The weak yuan is detering Chinese consumers from spending overseas and they are shifting their luxury buying back home.
Elle Fanning for Tiffany & Co. 2018 campaign
By
  • Bloomberg

NEW YORK, United States — Tiffany & Co. is planning to open more stores in mainland China as the weak yuan deters Chinese consumers from spending overseas and they shift their luxury buying back home.

Currency fluctuations have had “an influence on the intention of Chinese to buy abroad,” chief executive Alessandro Bogliogo said in an interview with Bloomberg Television in Shanghai on Thursday. “Conversely, we have seen a big increase in sales in mainland China.”

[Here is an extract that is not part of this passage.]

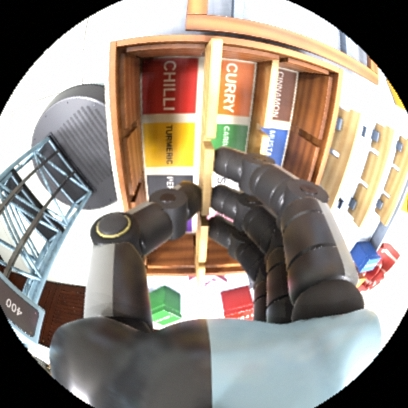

The luxury jeweller plans to open more stores on the mainland, Bogliolo said, including one in the Beijing airport in a few weeks. Tiffany plans to make its Shanghai flagship store its most important outlet worldwide after its iconic New York location, he said. Tiffany also has a store in Hong Kong, where business has been disrupted by ongoing street protests.

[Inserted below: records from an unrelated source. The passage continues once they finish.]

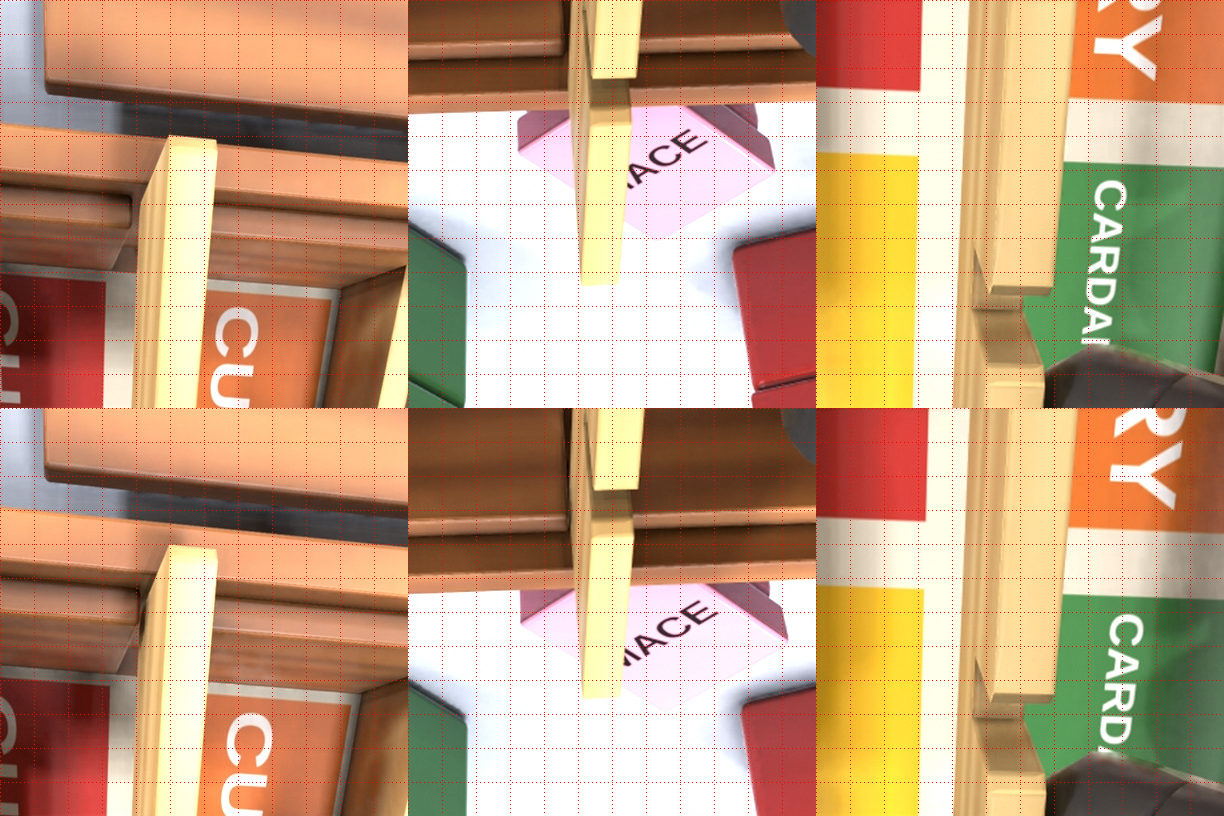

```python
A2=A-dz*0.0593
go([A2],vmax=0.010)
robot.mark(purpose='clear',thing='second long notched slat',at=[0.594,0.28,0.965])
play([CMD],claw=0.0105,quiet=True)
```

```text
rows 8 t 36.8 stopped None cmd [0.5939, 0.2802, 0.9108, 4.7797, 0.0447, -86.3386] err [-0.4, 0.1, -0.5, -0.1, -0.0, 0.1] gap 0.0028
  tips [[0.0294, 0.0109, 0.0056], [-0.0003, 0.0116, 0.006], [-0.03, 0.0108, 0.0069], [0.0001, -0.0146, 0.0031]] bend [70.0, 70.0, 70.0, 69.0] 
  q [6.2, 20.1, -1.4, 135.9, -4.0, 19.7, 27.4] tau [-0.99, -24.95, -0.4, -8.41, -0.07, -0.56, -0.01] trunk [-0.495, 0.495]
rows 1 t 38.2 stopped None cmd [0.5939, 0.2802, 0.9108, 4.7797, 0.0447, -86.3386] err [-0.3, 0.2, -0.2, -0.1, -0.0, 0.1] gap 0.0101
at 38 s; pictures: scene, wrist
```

Sectors ranging from tourism to luxury goods that relied heavily on Chinese spending abroad are slumping as the yuan depreciates and the ongoing US-China trade war weighs on consumer confidence. From quieter beaches in Southeast Asia to shorter lines at luxury goods stores in Paris and New York, the pullback in Chinese tourist spending is being felt across the world and companies are having to find other ways to court the world’s biggest pool of consumers.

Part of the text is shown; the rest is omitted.